Ce n'est pas avant la découverte britannique de Charnia en 1957 que l'on commença à considérer que le Précambrien aurait pu abriter la vie. Ce fossile en forme de feuille fut découvert dans la forêt de Charnwood en Angleterre[14] et grâce à la carte géologique réalisée par la British Geological Survey, il était certain que ces fossiles se trouvaient dans des roches précambriennes. Le paléontologue Martin Glaessner fit finalement en 1959 le lien avec les découvertes antérieures[15],[16] et avec de nouvelles méthodes de datation et un regain d'intérêt pour ces recherches, d'autres spécimens furent découverts[17].
Tous les fossiles découverts jusqu'en 1967 l'avaient été dans du grès dont la granularité avait empêché la préservation des détails et rendait l'interprétation difficile. La découverte de formations de cendres volcaniques fossilifères à Terre-Neuve changea cela car la cendre fine avait permis la conservation de détails jusque-là invisibles[18],[19].
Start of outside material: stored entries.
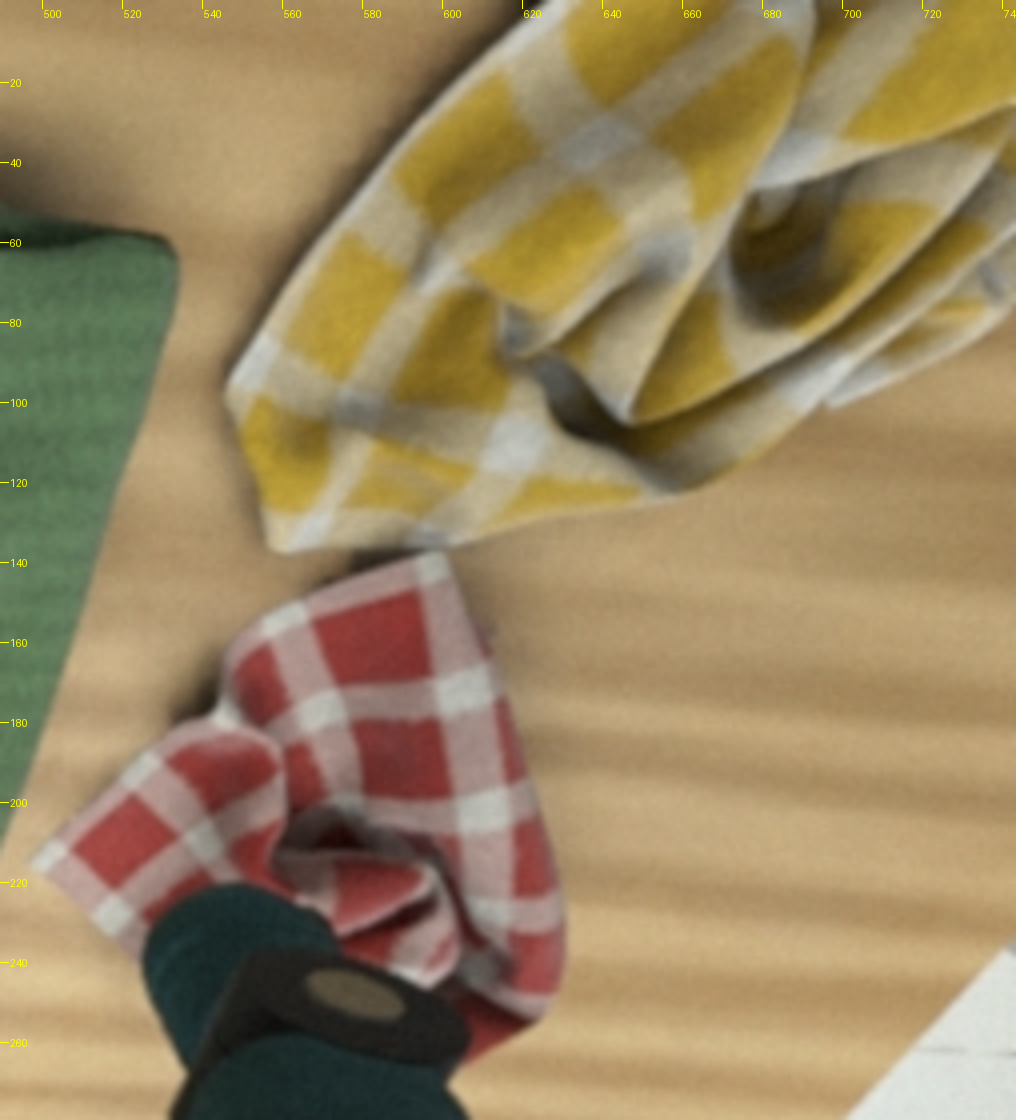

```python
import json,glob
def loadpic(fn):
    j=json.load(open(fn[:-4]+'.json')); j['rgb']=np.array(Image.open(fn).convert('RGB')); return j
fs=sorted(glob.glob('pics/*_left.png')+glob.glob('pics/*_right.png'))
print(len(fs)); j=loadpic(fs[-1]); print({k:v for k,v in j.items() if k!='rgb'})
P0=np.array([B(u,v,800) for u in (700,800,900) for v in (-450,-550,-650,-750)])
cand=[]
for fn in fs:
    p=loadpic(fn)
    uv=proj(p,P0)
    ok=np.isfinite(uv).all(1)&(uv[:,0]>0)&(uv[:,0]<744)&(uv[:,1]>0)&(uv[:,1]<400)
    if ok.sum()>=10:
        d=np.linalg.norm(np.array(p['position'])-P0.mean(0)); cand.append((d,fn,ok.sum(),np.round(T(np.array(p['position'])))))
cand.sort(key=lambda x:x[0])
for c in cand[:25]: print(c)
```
Le manque de communication associé avec la difficulté de corréler des formations géologiques distinctes mena à une pléthore de noms différents pour le biotope. En 1960, le mot français d'« Édiacarien » d'après les collines d'Édiacara en Australie-Méridionale dont le nom était issu de l'aborigène Idiyakra signifiant "l'eau est présente" concurrença les termes de « Sinien » et de « Vendien »[20] pour désigner les roches de la dernière partie du Précambrien et ces noms furent appliqués aux formes de vie. En mars 2004, l'Union internationale des sciences géologiques mit fin au débat en nommant formellement la dernière période du Néoprotérozoïque d'après la ville australienne[21].
Préservation
La grande majorité des fossiles sont formés à partir des squelettes solides des corps décomposés. Par conséquent, la préservation des corps mous et sans squelette de la faune de l'Édiacarien est surprenante. L'absence de créatures foreuses vivant dans les sédiments a certainement aidé[22] car après l'apparition de ces organismes au Cambrien, les cadavres des formes de vie au corps mou étaient généralement détruits avant qu'ils puissent se fossiliser.
Biofilm
Les biofilms sont des zones sédimentaires stabilisées par la présence de colonies microbiennes qui sécrètent des fluides collants agglomérant les particules sédimentaires. Ils semblent se déplacer verticalement lorsqu'ils sont recouverts d'une fine couche de sédiments mais cela est une illusion causée par la croissance de la colonie : les individus eux-mêmes ne se déplacent pas. Si une couche de sédiment trop épaisse se dépose sur la colonie, celle-ci peut mourir laissant derrière elle une trace fossile avec une forme et une texture en « peau d'éléphant » caractéristique[23].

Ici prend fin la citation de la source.